Accurate modeling of a truck tire for predicting dynamic characteristics requires an adequate representa- tion of its composite plies. This study compares two approaches in modeling the multi-layered structure of a rolling radial-ply truck tire using LS-DYNA. In the first approach, different layers in the tire structure are modeled using individual elements; whereas, in the second, all layers are represented by a single element with layered configuration managed by the PART_COMPOSITE keyword. Hence, in this article, these tire models are named as the Individual-Element (IE) model versus the Part-Composite (PC) model.
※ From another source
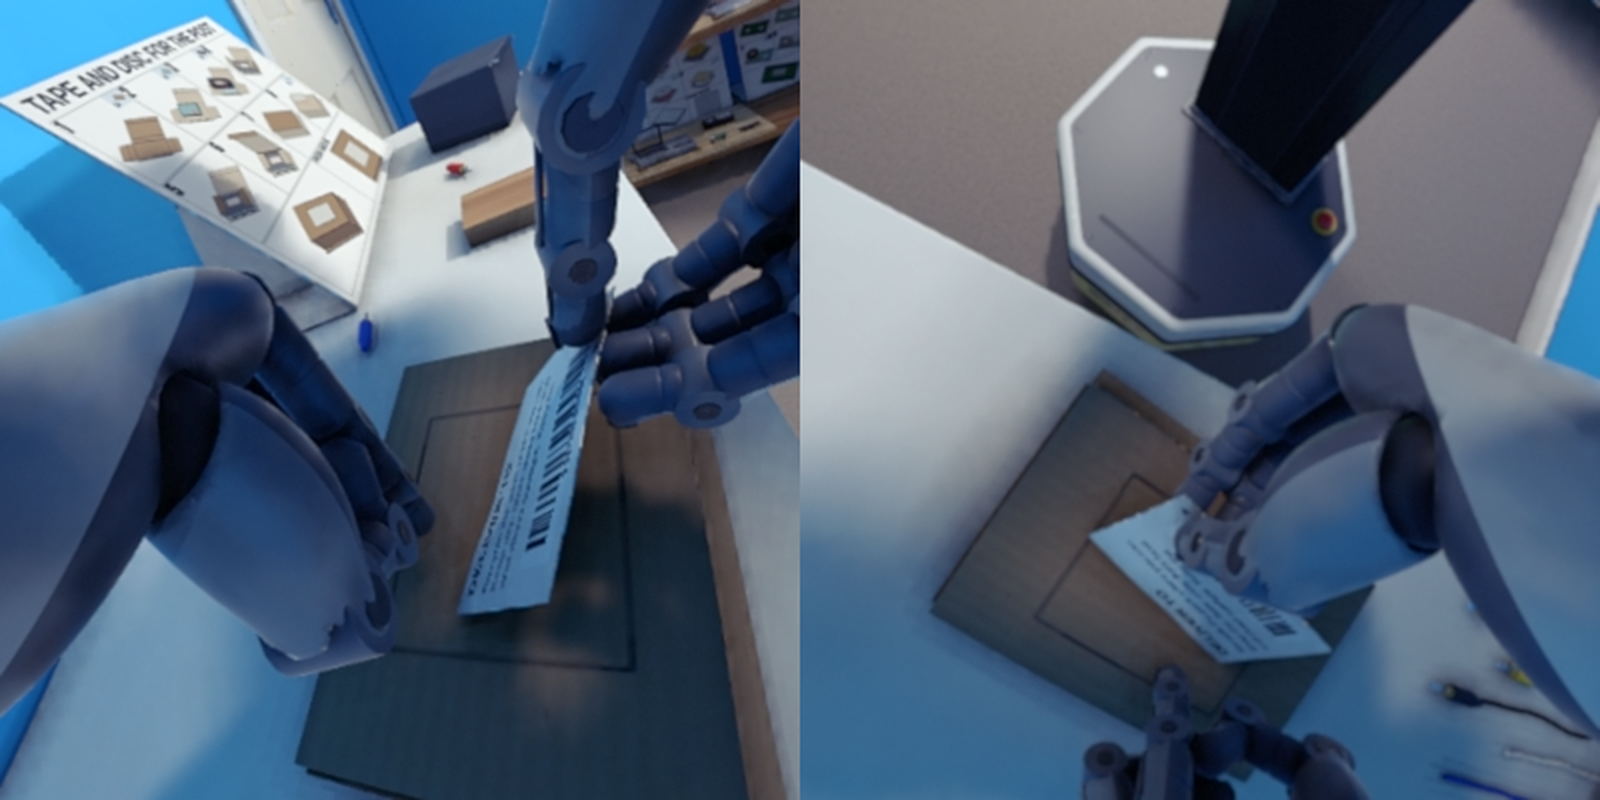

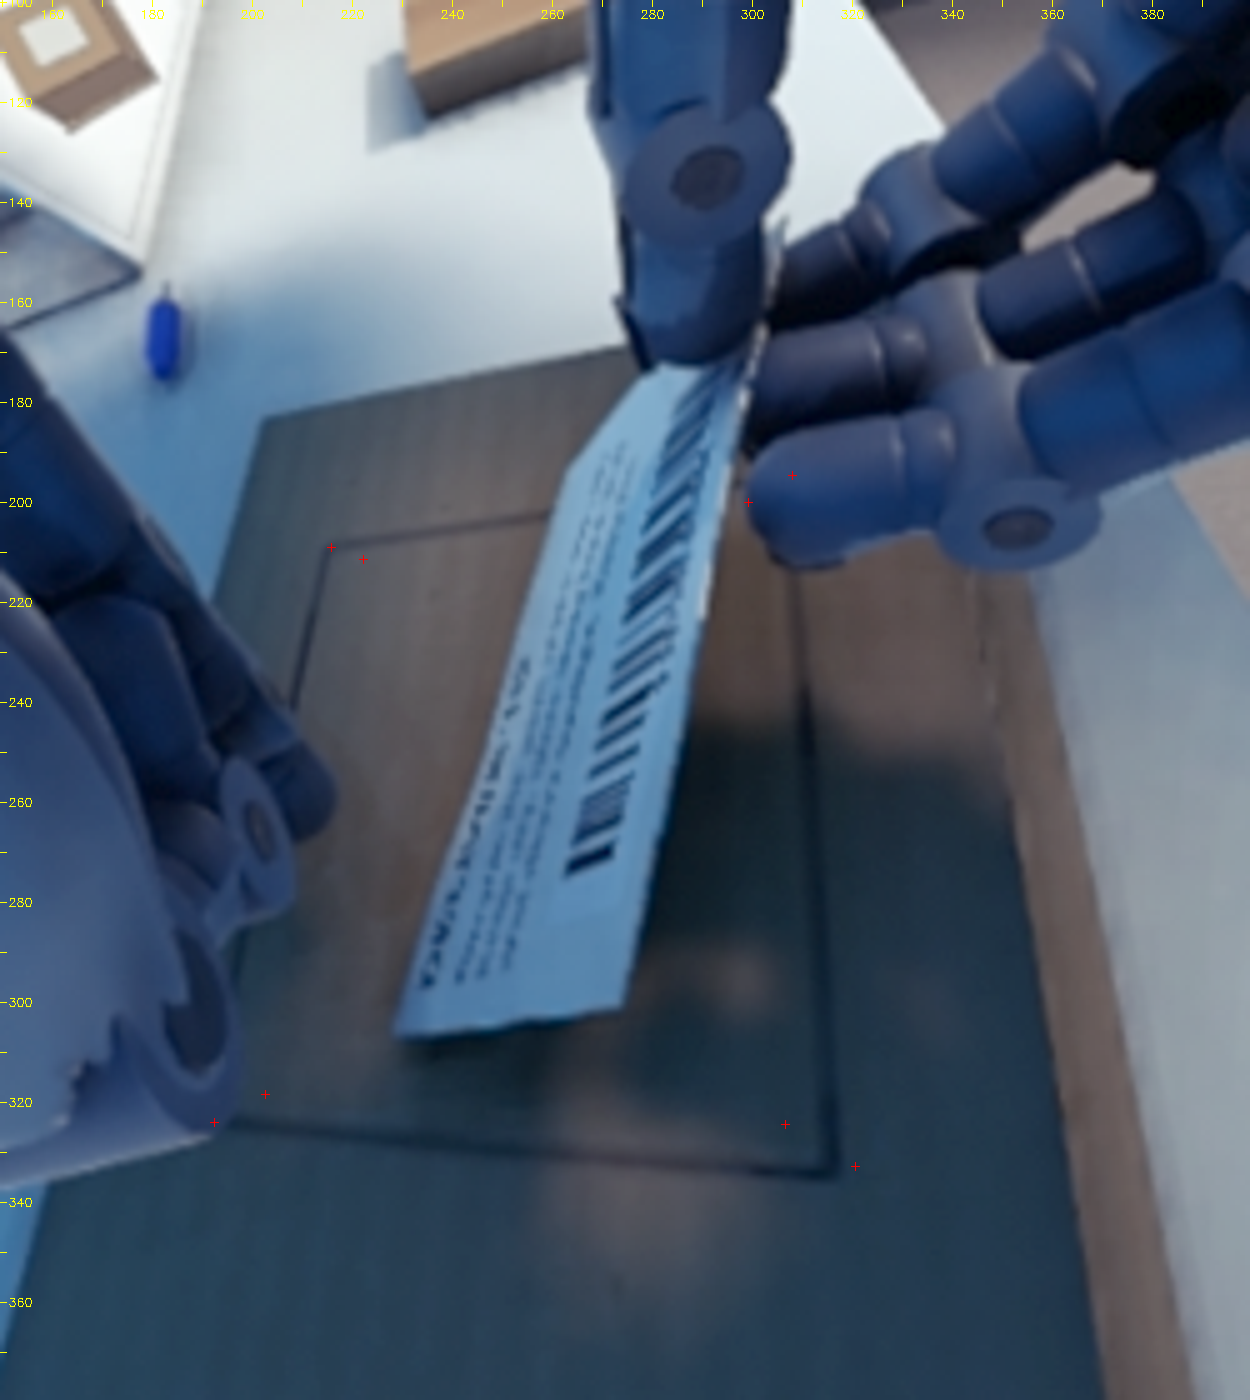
In the Individual-Element (IE) model, the carcass and belt plies are formulated using layers of isotropic solids representing rubber matrix, together with separate layers of orthotropic shells describing fiber-reinforced composite plies. In the Part-Composite (PC) model, however, the carcass and belt plies are simplified to a single layer made of shell elements with layered configuration using the PART_COMPOSITE keyword. This keyword allows to define stacks of plies with pertinent material properties, thicknesses and fiber orientations to manage the integration rule through the thickness of a composite part. The Part-Composite (PC) model was then verified to be in reasonable agreement with the Individual-Element (IE) model in predicting the load-deflection, cornering force/moment and modal characteristics of a truck tire. The validities of the tire models are also evaluated by comparing their simulation results with the reported experimental data. The Individual-Element (IE) model has the potential to be applied as a reliable virtual tool to study the influences of various operating and design parameters upon the tire dynamic characteristics. However, the large num- ber of elements in such a detailed model makes it computationally expensive. With the Part-Composite (PC) model, the computational efficiency was remarkably improved since replacing several individual elements with one layered element reduced the total number of elements and thus the computational demand.